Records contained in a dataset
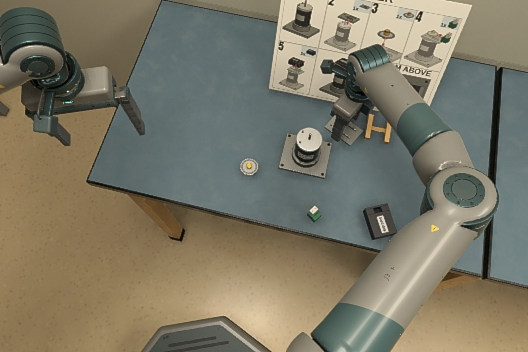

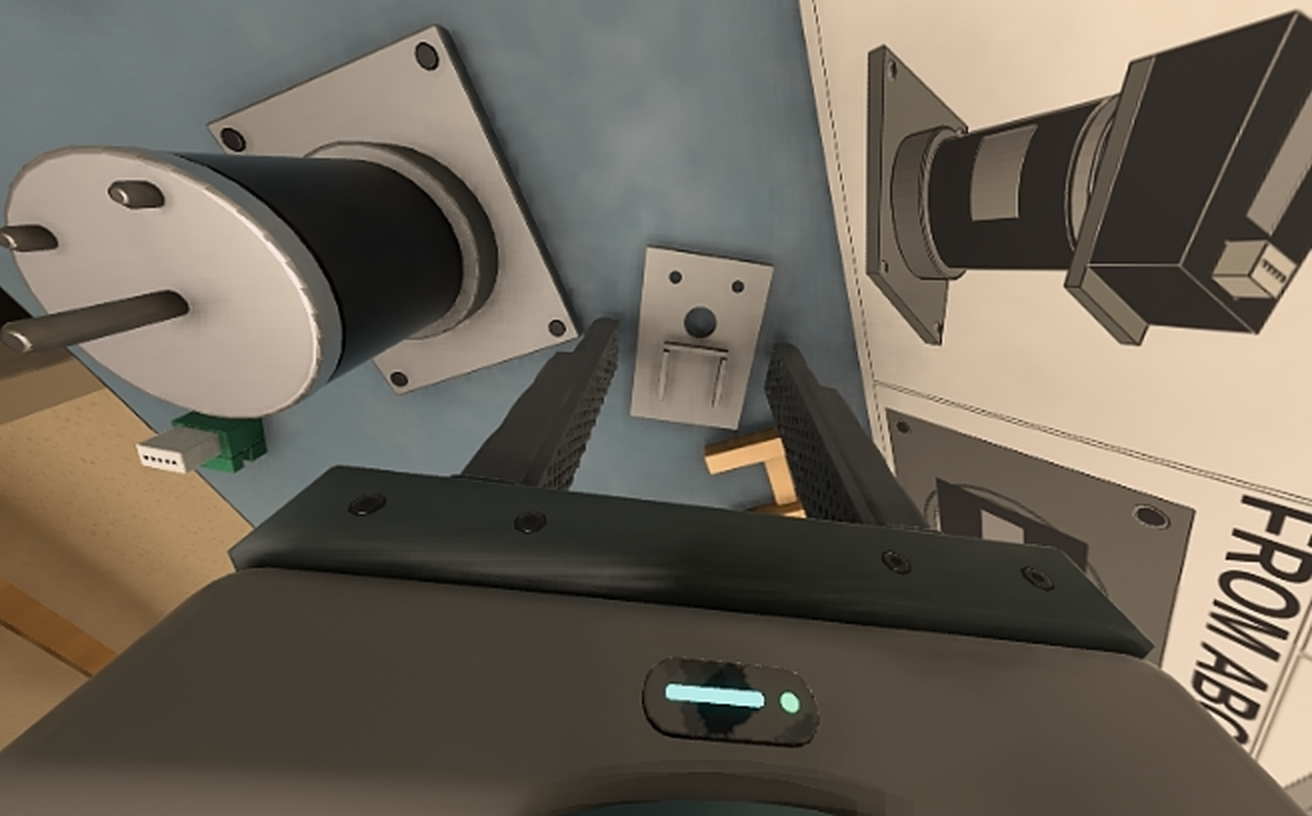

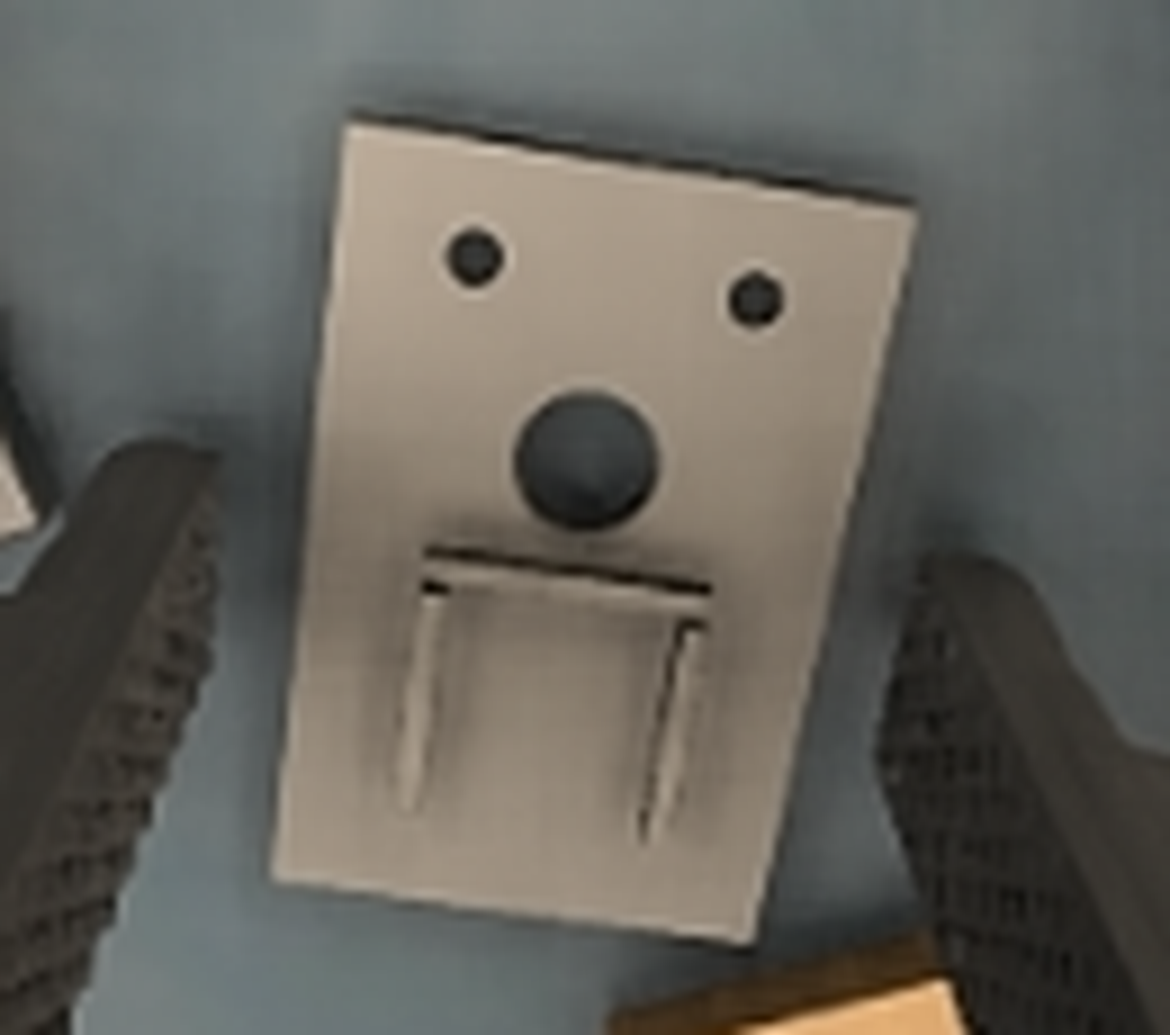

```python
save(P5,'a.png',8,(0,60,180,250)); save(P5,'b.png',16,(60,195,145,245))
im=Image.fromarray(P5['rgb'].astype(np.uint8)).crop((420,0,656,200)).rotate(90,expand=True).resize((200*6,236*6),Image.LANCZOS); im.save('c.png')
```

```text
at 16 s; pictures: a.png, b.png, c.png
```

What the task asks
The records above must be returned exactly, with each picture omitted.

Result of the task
```python
save(P5,'a.png',8,(0,60,180,250)); save(P5,'b.png',16,(60,195,145,245))
im=Image.fromarray(P5['rgb'].astype(np.uint8)).crop((420,0,656,200)).rotate(90,expand=True).resize((200*6,236*6),Image.LANCZOS); im.save('c.png')
```

```text
at 16 s; pictures: a.png, b.png, c.png
```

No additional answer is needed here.